Surely he hadn't just imagined it all--
Geralt--thank Melitele the Witcher had agreed to come with him--pressed a stemmed glass of wine into Jaskier's hands and he drank it all in one long pull. The maid Geralt had grabbed the drinks from was still nearby and, as Jaskier leaned, she offered him a second glass and took the empty before shuffling away. Jaskier would have downed that one too, in short order, had a voice not resounded from across the hall, just inside those glass double doors.
"Julian Alfred Pankratz! As I live and breathe!"
Jaskier went rigid at Geralt's side and stared in mute horror as one of his cousins approached with arms outstretched and a grin on his face. It was not a happy grin but it could have been mistaken for one--there was a meanness and an excitement to the man (What was his name? Ethan? Fuck if he remembered.) like he was ready to make a scene and watch the fallout.
"You made it! We had been taking bets that you would be waylaid," Ethan greeted as he approached.
If Geralt had thought that Jaskier dressed extravagantly, the bard looked nearly under-dressed next to his cousin. Ethan (or whatever his name was), was clad head to toe in a pristine white jerkin and breeches. His slippers were white with goldwork sewn into the delicate leather. His jerkin had a pattern of whitework and teal beetlewings embroidered into it. It looked like tulips on a white field.

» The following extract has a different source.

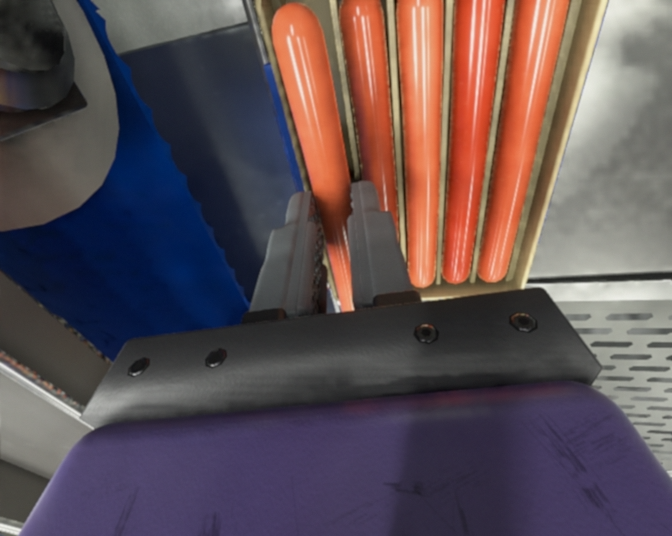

Ethan was larger than Jaskier, but only just. He clapped the bard on the shoulder hard, gripping and shaking him in a familiar, masculine sort of embrace. Then, and only then, did he let his gaze drift across Jaskier to Geralt at his side. It was a darting look, assessing and uncomfortable, and fell away just as quickly as it landed. Clearly Ethan was of the brand of nobility that took uncomfortable slights and wholly ignored them.
Geralt, it seemed, qualified as an uncomfortable slight.

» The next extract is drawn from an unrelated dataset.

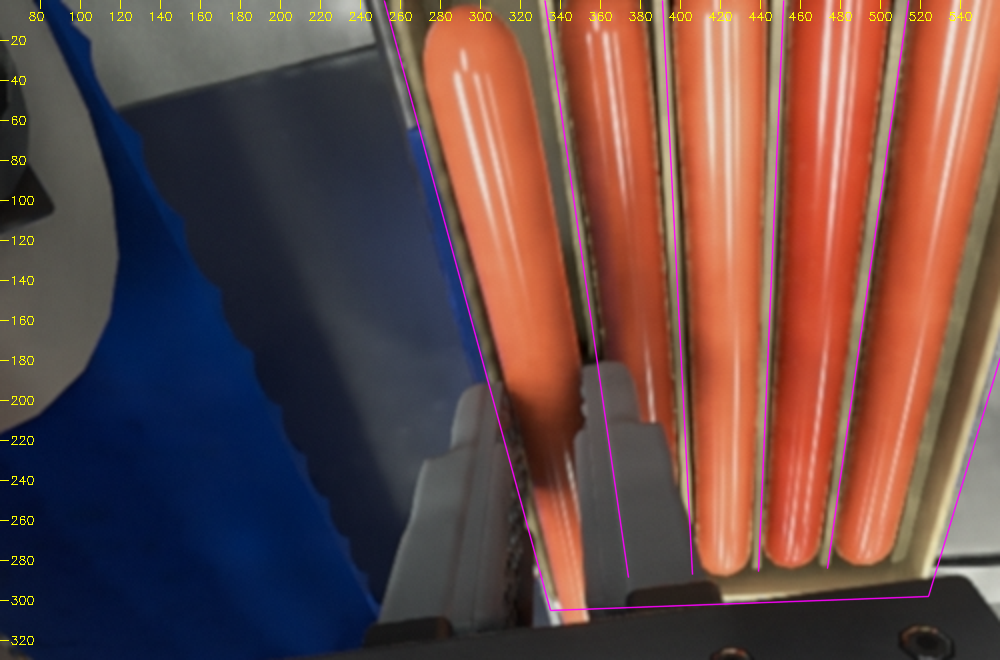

"I see you brought a friend," Ethan commented in a tone that was prescriptively polite and just this side of taunting. "Iris will be delighted."
She would not.
"Wonderful," Jaskier announced faintly and looked sidelong at Geralt, an edge of panic in his face. Ethan ushered him toward the doors and Jaskier went willingly, a vague smile on his face.
"Come, both of you, everyone has been dying to see you again! How long has it been, Julian? It must be years, now. Since you abandoned your education, at least!"
The party in the back was a picture in noble extravagance. White was, apparently, the color of the day. Everyone but the Groom and the groomsmen were clad head to toe in outfits of pristine white. (The groom and his party, by contrast, wore deep burgundy. It was awful.) There was an occasional dash of gold or ivory among the group, flashes of fine color or jewelry, but it was otherwise a sea of blank outfits and brilliant floral arrangements. The only colors that broke up the scene were the servants, each clad in the family livery, that dashed to and fro between groups of laughing and chatting nobility.
At the end of the temporary tile they'd set out to cover the grass, there was a raised dais with a gazebo. The string quartet currently occupied it but, given how the seating faced, it was undoubtedly where the couple would be wed. Ethan dragged them out and, at once, the quiet greetings and snide comments started.
"Julian, my dear, is that you?"
"Bit roadworn aren't you, cousin?"
"I never would have imagined I'd see you in--what is that--Cintran fashion? Oh, Julian--life must be hard for a bard. Hah! See what I did there!"
"So glad you finally deigned to grace us with your presence, Julian."
"Your cousin will be elated that you've taken time from your busy schedule as a vagabond, just to attend her wedding!"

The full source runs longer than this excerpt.